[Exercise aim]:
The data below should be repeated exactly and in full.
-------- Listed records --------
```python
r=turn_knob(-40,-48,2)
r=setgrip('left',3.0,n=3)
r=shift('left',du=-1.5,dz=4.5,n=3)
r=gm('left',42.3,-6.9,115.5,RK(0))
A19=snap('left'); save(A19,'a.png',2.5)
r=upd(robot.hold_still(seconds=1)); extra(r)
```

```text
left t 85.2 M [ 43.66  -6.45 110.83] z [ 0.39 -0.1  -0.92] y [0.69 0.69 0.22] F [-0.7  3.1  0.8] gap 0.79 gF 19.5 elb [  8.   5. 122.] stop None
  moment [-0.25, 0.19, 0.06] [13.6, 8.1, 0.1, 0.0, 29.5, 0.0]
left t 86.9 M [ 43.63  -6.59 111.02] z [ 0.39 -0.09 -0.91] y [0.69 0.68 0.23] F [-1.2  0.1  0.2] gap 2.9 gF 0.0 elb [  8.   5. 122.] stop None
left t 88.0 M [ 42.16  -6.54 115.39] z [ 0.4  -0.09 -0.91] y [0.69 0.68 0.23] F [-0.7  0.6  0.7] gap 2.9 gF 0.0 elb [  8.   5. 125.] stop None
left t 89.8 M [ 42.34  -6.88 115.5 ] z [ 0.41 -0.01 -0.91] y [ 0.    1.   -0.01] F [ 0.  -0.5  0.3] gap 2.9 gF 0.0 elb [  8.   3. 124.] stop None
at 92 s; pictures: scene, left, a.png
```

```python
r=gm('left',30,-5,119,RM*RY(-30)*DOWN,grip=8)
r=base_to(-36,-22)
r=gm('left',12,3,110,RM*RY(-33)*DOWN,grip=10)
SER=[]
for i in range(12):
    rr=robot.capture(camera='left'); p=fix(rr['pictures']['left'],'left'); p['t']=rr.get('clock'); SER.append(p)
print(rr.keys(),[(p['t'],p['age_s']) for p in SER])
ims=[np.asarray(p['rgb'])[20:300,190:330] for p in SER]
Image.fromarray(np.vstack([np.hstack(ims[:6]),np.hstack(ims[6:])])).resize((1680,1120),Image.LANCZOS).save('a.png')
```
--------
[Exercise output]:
```python
r=turn_knob(-40,-48,2)
r=setgrip('left',3.0,n=3)
r=shift('left',du=-1.5,dz=4.5,n=3)
r=gm('left',42.3,-6.9,115.5,RK(0))
A19=snap('left'); save(A19,'a.png',2.5)
r=upd(robot.hold_still(seconds=1)); extra(r)
```

```text
left t 85.2 M [ 43.66  -6.45 110.83] z [ 0.39 -0.1  -0.92] y [0.69 0.69 0.22] F [-0.7  3.1  0.8] gap 0.79 gF 19.5 elb [  8.   5. 122.] stop None
  moment [-0.25, 0.19, 0.06] [13.6, 8.1, 0.1, 0.0, 29.5, 0.0]
left t 86.9 M [ 43.63  -6.59 111.02] z [ 0.39 -0.09 -0.91] y [0.69 0.68 0.23] F [-1.2  0.1  0.2] gap 2.9 gF 0.0 elb [  8.   5. 122.] stop None
left t 88.0 M [ 42.16  -6.54 115.39] z [ 0.4  -0.09 -0.91] y [0.69 0.68 0.23] F [-0.7  0.6  0.7] gap 2.9 gF 0.0 elb [  8.   5. 125.] stop None
left t 89.8 M [ 42.34  -6.88 115.5 ] z [ 0.41 -0.01 -0.91] y [ 0.    1.   -0.01] F [ 0.  -0.5  0.3] gap 2.9 gF 0.0 elb [  8.   3. 124.] stop None
at 92 s; pictures: scene, left, a.png
```

```python
r=gm('left',30,-5,119,RM*RY(-30)*DOWN,grip=8)
r=base_to(-36,-22)
r=gm('left',12,3,110,RM*RY(-33)*DOWN,grip=10)
SER=[]
for i in range(12):
    rr=robot.capture(camera='left'); p=fix(rr['pictures']['left'],'left'); p['t']=rr.get('clock'); SER.append(p)
print(rr.keys(),[(p['t'],p['age_s']) for p in SER])
ims=[np.asarray(p['rgb'])[20:300,190:330] for p in SER]
Image.fromarray(np.vstack([np.hstack(ims[:6]),np.hstack(ims[6:])])).resize((1680,1120),Image.LANCZOS).save('a.png')
```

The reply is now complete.